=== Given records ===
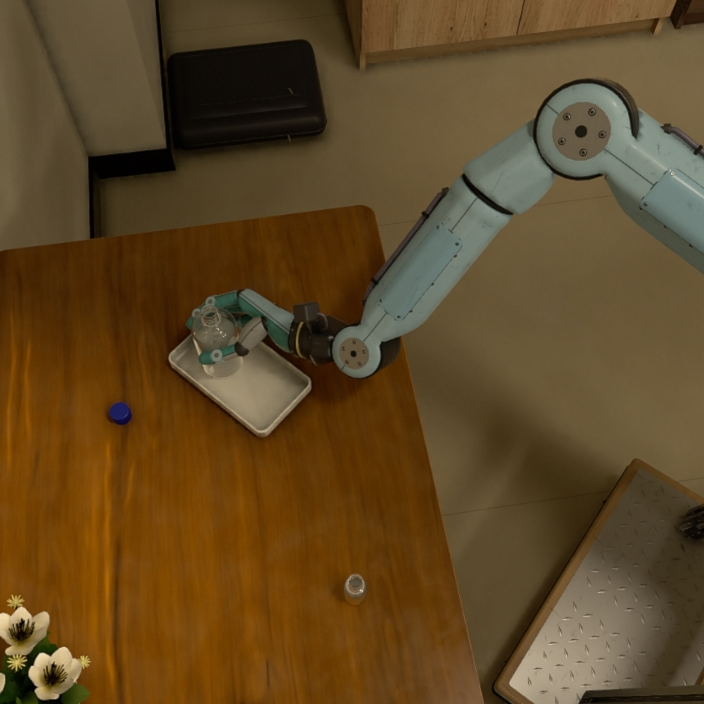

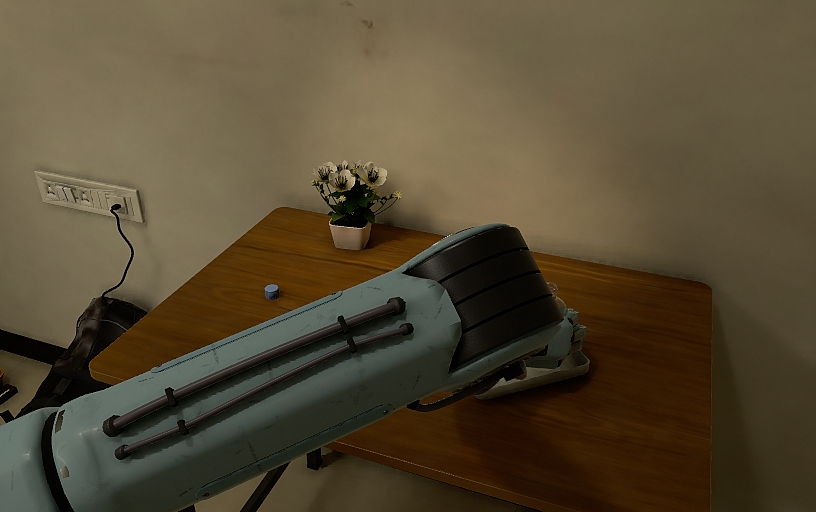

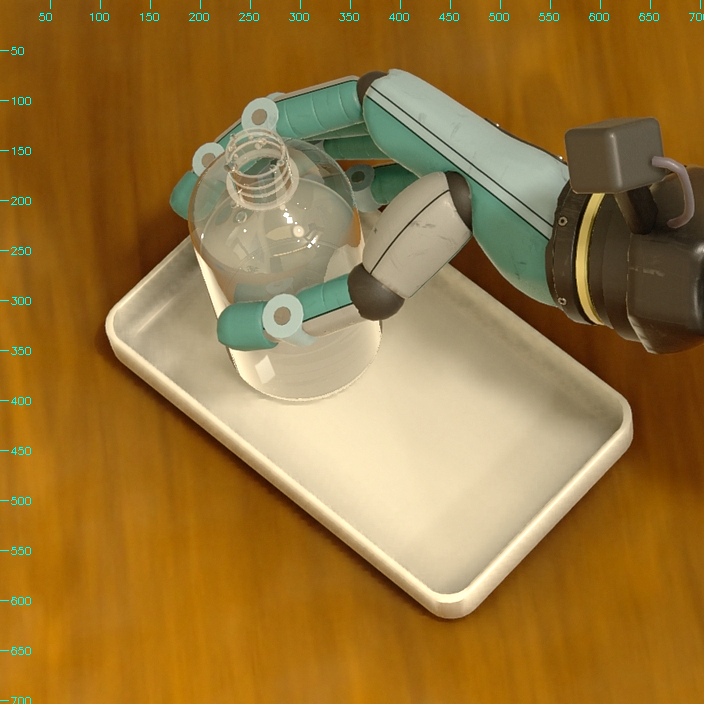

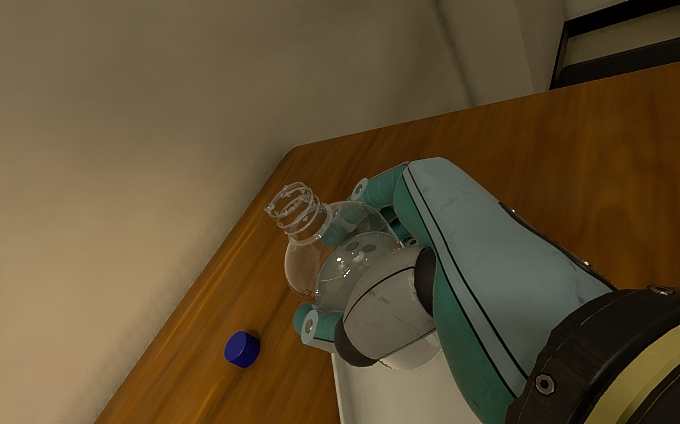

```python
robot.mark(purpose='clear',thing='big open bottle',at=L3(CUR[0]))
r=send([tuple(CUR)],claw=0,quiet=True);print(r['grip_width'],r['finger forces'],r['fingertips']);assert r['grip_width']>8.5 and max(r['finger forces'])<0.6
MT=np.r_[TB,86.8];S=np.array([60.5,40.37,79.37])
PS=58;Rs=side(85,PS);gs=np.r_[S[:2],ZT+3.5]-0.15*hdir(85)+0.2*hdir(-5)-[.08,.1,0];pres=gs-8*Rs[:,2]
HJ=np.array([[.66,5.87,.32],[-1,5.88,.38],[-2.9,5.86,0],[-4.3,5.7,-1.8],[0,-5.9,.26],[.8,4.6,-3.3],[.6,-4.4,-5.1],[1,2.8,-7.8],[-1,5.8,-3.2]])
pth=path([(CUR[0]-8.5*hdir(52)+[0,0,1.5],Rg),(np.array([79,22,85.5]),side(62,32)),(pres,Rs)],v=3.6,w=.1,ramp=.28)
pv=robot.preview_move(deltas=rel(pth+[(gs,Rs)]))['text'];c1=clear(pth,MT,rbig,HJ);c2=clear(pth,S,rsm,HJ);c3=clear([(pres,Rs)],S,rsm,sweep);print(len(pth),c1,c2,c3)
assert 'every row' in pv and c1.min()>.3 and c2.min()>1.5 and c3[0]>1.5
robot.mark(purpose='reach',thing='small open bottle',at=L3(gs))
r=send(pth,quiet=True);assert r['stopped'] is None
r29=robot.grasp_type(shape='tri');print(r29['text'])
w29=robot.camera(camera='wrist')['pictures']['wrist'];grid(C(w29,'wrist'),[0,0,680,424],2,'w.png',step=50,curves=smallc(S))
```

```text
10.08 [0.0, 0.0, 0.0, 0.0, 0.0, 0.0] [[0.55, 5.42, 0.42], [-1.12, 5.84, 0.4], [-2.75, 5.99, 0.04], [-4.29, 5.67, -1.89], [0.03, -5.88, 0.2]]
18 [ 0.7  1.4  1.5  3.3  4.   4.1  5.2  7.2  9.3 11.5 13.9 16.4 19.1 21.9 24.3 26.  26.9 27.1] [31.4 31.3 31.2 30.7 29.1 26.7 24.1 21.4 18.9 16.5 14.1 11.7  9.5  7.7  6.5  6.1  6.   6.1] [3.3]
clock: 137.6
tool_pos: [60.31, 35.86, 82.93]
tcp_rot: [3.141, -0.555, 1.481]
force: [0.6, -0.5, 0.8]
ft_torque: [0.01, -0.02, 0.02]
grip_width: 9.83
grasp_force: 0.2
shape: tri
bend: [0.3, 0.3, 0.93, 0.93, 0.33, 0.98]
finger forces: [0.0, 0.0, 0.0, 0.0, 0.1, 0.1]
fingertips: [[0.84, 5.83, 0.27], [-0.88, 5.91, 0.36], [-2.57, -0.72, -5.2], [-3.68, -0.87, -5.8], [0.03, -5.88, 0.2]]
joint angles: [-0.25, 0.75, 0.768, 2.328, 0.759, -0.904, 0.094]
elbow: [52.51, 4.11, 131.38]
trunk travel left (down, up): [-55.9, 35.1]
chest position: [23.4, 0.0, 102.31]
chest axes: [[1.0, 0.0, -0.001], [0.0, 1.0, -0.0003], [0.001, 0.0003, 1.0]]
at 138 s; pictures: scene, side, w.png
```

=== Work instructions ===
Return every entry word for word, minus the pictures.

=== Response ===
```python
robot.mark(purpose='clear',thing='big open bottle',at=L3(CUR[0]))
r=send([tuple(CUR)],claw=0,quiet=True);print(r['grip_width'],r['finger forces'],r['fingertips']);assert r['grip_width']>8.5 and max(r['finger forces'])<0.6
MT=np.r_[TB,86.8];S=np.array([60.5,40.37,79.37])
PS=58;Rs=side(85,PS);gs=np.r_[S[:2],ZT+3.5]-0.15*hdir(85)+0.2*hdir(-5)-[.08,.1,0];pres=gs-8*Rs[:,2]
HJ=np.array([[.66,5.87,.32],[-1,5.88,.38],[-2.9,5.86,0],[-4.3,5.7,-1.8],[0,-5.9,.26],[.8,4.6,-3.3],[.6,-4.4,-5.1],[1,2.8,-7.8],[-1,5.8,-3.2]])
pth=path([(CUR[0]-8.5*hdir(52)+[0,0,1.5],Rg),(np.array([79,22,85.5]),side(62,32)),(pres,Rs)],v=3.6,w=.1,ramp=.28)
pv=robot.preview_move(deltas=rel(pth+[(gs,Rs)]))['text'];c1=clear(pth,MT,rbig,HJ);c2=clear(pth,S,rsm,HJ);c3=clear([(pres,Rs)],S,rsm,sweep);print(len(pth),c1,c2,c3)
assert 'every row' in pv and c1.min()>.3 and c2.min()>1.5 and c3[0]>1.5
robot.mark(purpose='reach',thing='small open bottle',at=L3(gs))
r=send(pth,quiet=True);assert r['stopped'] is None
r29=robot.grasp_type(shape='tri');print(r29['text'])
w29=robot.camera(camera='wrist')['pictures']['wrist'];grid(C(w29,'wrist'),[0,0,680,424],2,'w.png',step=50,curves=smallc(S))
```

```text
10.08 [0.0, 0.0, 0.0, 0.0, 0.0, 0.0] [[0.55, 5.42, 0.42], [-1.12, 5.84, 0.4], [-2.75, 5.99, 0.04], [-4.29, 5.67, -1.89], [0.03, -5.88, 0.2]]
18 [ 0.7  1.4  1.5  3.3  4.   4.1  5.2  7.2  9.3 11.5 13.9 16.4 19.1 21.9 24.3 26.  26.9 27.1] [31.4 31.3 31.2 30.7 29.1 26.7 24.1 21.4 18.9 16.5 14.1 11.7  9.5  7.7  6.5  6.1  6.   6.1] [3.3]
clock: 137.6
tool_pos: [60.31, 35.86, 82.93]
tcp_rot: [3.141, -0.555, 1.481]
force: [0.6, -0.5, 0.8]
ft_torque: [0.01, -0.02, 0.02]
grip_width: 9.83
grasp_force: 0.2
shape: tri
bend: [0.3, 0.3, 0.93, 0.93, 0.33, 0.98]
finger forces: [0.0, 0.0, 0.0, 0.0, 0.1, 0.1]
fingertips: [[0.84, 5.83, 0.27], [-0.88, 5.91, 0.36], [-2.57, -0.72, -5.2], [-3.68, -0.87, -5.8], [0.03, -5.88, 0.2]]
joint angles: [-0.25, 0.75, 0.768, 2.328, 0.759, -0.904, 0.094]
elbow: [52.51, 4.11, 131.38]
trunk travel left (down, up): [-55.9, 35.1]
chest position: [23.4, 0.0, 102.31]
chest axes: [[1.0, 0.0, -0.001], [0.0, 1.0, -0.0003], [0.001, 0.0003, 1.0]]
at 138 s; pictures: scene, side, w.png
```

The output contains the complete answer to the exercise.